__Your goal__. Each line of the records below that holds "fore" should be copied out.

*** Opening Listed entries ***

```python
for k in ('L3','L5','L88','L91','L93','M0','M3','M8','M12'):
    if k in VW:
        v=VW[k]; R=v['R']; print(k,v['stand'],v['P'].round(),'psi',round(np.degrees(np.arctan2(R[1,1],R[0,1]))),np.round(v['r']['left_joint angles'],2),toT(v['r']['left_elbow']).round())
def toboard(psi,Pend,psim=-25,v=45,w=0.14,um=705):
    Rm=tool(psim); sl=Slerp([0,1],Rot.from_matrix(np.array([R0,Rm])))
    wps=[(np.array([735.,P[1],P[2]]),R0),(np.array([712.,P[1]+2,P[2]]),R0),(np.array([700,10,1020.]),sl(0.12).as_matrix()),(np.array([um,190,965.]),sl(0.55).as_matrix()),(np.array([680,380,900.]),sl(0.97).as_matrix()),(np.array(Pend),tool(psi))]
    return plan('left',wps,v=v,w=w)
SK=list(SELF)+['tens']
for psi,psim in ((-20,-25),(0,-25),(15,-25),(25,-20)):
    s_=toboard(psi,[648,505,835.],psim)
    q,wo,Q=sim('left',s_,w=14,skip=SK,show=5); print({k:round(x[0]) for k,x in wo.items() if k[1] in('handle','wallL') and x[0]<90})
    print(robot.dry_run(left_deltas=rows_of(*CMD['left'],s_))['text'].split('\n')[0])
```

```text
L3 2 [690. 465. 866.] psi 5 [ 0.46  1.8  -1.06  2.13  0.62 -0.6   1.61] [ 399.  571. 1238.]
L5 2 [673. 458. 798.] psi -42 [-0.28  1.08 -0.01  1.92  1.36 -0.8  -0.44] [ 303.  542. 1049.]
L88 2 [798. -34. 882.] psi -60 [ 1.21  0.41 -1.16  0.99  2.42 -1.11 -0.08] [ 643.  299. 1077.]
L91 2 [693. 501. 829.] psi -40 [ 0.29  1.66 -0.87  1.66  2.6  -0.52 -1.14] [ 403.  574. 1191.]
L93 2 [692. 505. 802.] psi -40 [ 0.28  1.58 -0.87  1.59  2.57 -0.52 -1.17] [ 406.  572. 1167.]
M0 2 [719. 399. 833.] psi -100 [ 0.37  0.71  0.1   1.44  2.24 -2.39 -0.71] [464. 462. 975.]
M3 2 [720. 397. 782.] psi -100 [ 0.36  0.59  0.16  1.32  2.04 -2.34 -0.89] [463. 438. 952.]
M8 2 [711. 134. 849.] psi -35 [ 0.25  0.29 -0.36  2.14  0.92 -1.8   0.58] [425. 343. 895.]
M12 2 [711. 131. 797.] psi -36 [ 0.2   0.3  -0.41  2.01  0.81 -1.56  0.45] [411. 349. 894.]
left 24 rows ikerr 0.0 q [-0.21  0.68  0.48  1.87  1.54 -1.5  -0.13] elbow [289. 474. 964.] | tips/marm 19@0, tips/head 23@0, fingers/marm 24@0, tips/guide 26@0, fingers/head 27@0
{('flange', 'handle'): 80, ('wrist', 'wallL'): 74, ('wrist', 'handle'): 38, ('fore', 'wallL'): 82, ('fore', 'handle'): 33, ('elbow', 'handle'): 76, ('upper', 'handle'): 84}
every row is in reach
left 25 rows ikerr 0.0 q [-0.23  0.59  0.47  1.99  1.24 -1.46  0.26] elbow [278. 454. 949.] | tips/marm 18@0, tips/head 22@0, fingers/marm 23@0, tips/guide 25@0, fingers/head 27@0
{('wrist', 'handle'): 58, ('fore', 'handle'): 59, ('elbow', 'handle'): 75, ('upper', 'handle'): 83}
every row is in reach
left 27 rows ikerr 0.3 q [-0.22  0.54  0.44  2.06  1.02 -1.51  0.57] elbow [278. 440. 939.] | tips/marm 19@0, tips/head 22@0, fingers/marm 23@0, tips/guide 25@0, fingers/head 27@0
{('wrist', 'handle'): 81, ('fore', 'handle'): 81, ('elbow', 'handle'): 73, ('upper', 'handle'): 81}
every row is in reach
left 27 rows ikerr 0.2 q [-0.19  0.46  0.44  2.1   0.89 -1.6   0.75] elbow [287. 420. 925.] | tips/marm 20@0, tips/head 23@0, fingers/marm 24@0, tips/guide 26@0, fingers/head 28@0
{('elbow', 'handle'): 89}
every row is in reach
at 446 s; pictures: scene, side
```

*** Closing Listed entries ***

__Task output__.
{('flange', 'handle'): 80, ('wrist', 'wallL'): 74, ('wrist', 'handle'): 38, ('fore', 'wallL'): 82, ('fore', 'handle'): 33, ('elbow', 'handle'): 76, ('upper', 'handle'): 84}
{('wrist', 'handle'): 58, ('fore', 'handle'): 59, ('elbow', 'handle'): 75, ('upper', 'handle'): 83}
{('wrist', 'handle'): 81, ('fore', 'handle'): 81, ('elbow', 'handle'): 73, ('upper', 'handle'): 81}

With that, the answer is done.